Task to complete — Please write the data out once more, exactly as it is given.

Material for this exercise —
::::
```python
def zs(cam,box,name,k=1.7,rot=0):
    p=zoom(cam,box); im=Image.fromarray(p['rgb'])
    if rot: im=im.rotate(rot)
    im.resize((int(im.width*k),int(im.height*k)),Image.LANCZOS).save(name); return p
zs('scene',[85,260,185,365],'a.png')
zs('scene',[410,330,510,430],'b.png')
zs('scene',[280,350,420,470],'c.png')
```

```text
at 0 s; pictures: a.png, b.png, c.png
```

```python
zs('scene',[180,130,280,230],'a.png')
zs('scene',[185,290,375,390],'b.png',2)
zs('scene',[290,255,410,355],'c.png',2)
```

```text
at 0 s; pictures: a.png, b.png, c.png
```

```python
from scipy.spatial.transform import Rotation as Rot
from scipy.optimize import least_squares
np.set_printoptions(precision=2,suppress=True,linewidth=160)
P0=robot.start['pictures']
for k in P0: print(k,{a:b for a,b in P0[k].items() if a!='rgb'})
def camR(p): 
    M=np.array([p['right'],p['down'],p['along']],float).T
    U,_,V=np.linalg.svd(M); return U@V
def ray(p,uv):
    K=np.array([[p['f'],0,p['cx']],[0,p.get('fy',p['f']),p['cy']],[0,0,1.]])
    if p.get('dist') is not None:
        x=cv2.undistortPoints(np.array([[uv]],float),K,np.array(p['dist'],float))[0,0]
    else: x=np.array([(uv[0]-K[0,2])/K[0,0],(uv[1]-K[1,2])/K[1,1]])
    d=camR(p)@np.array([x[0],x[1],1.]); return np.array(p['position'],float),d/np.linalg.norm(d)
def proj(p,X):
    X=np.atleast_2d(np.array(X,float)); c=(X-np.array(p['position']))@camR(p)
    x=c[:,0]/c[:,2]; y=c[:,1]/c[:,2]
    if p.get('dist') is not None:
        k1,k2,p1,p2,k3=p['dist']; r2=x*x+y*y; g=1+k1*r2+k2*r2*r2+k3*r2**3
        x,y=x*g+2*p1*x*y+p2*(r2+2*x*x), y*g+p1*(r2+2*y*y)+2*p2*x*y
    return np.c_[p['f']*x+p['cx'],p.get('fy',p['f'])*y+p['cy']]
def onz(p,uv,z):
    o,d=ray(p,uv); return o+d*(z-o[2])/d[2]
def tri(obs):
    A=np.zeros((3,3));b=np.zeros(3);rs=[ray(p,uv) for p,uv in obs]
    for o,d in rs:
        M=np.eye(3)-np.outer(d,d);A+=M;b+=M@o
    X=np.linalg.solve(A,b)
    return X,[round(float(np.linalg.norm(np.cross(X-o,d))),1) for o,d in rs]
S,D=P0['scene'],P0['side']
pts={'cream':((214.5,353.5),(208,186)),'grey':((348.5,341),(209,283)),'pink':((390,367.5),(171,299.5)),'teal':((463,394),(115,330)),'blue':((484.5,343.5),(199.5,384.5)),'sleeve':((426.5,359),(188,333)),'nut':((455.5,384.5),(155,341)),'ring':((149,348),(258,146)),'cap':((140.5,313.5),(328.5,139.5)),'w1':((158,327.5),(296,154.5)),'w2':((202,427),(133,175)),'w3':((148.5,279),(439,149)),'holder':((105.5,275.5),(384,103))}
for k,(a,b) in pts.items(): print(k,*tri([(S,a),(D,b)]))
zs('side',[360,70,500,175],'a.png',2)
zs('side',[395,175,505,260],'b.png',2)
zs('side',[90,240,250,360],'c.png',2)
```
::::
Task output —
```python
def zs(cam,box,name,k=1.7,rot=0):
    p=zoom(cam,box); im=Image.fromarray(p['rgb'])
    if rot: im=im.rotate(rot)
    im.resize((int(im.width*k),int(im.height*k)),Image.LANCZOS).save(name); return p
zs('scene',[85,260,185,365],'a.png')
zs('scene',[410,330,510,430],'b.png')
zs('scene',[280,350,420,470],'c.png')
```

```text
at 0 s; pictures: a.png, b.png, c.png
```

```python
zs('scene',[180,130,280,230],'a.png')
zs('scene',[185,290,375,390],'b.png',2)
zs('scene',[290,255,410,355],'c.png',2)
```

```text
at 0 s; pictures: a.png, b.png, c.png
```

```python
from scipy.spatial.transform import Rotation as Rot
from scipy.optimize import least_squares
np.set_printoptions(precision=2,suppress=True,linewidth=160)
P0=robot.start['pictures']
for k in P0: print(k,{a:b for a,b in P0[k].items() if a!='rgb'})
def camR(p): 
    M=np.array([p['right'],p['down'],p['along']],float).T
    U,_,V=np.linalg.svd(M); return U@V
def ray(p,uv):
    K=np.array([[p['f'],0,p['cx']],[0,p.get('fy',p['f']),p['cy']],[0,0,1.]])
    if p.get('dist') is not None:
        x=cv2.undistortPoints(np.array([[uv]],float),K,np.array(p['dist'],float))[0,0]
    else: x=np.array([(uv[0]-K[0,2])/K[0,0],(uv[1]-K[1,2])/K[1,1]])
    d=camR(p)@np.array([x[0],x[1],1.]); return np.array(p['position'],float),d/np.linalg.norm(d)
def proj(p,X):
    X=np.atleast_2d(np.array(X,float)); c=(X-np.array(p['position']))@camR(p)
    x=c[:,0]/c[:,2]; y=c[:,1]/c[:,2]
    if p.get('dist') is not None:
        k1,k2,p1,p2,k3=p['dist']; r2=x*x+y*y; g=1+k1*r2+k2*r2*r2+k3*r2**3
        x,y=x*g+2*p1*x*y+p2*(r2+2*x*x), y*g+p1*(r2+2*y*y)+2*p2*x*y
    return np.c_[p['f']*x+p['cx'],p.get('fy',p['f'])*y+p['cy']]
def onz(p,uv,z):
    o,d=ray(p,uv); return o+d*(z-o[2])/d[2]
def tri(obs):
    A=np.zeros((3,3));b=np.zeros(3);rs=[ray(p,uv) for p,uv in obs]
    for o,d in rs:
        M=np.eye(3)-np.outer(d,d);A+=M;b+=M@o
    X=np.linalg.solve(A,b)
    return X,[round(float(np.linalg.norm(np.cross(X-o,d))),1) for o,d in rs]
S,D=P0['scene'],P0['side']
pts={'cream':((214.5,353.5),(208,186)),'grey':((348.5,341),(209,283)),'pink':((390,367.5),(171,299.5)),'teal':((463,394),(115,330)),'blue':((484.5,343.5),(199.5,384.5)),'sleeve':((426.5,359),(188,333)),'nut':((455.5,384.5),(155,341)),'ring':((149,348),(258,146)),'cap':((140.5,313.5),(328.5,139.5)),'w1':((158,327.5),(296,154.5)),'w2':((202,427),(133,175)),'w3':((148.5,279),(439,149)),'holder':((105.5,275.5),(384,103))}
for k,(a,b) in pts.items(): print(k,*tri([(S,a),(D,b)]))
zs('side',[360,70,500,175],'a.png',2)
zs('side',[395,175,505,260],'b.png',2)
zs('side',[90,240,250,360],'c.png',2)
```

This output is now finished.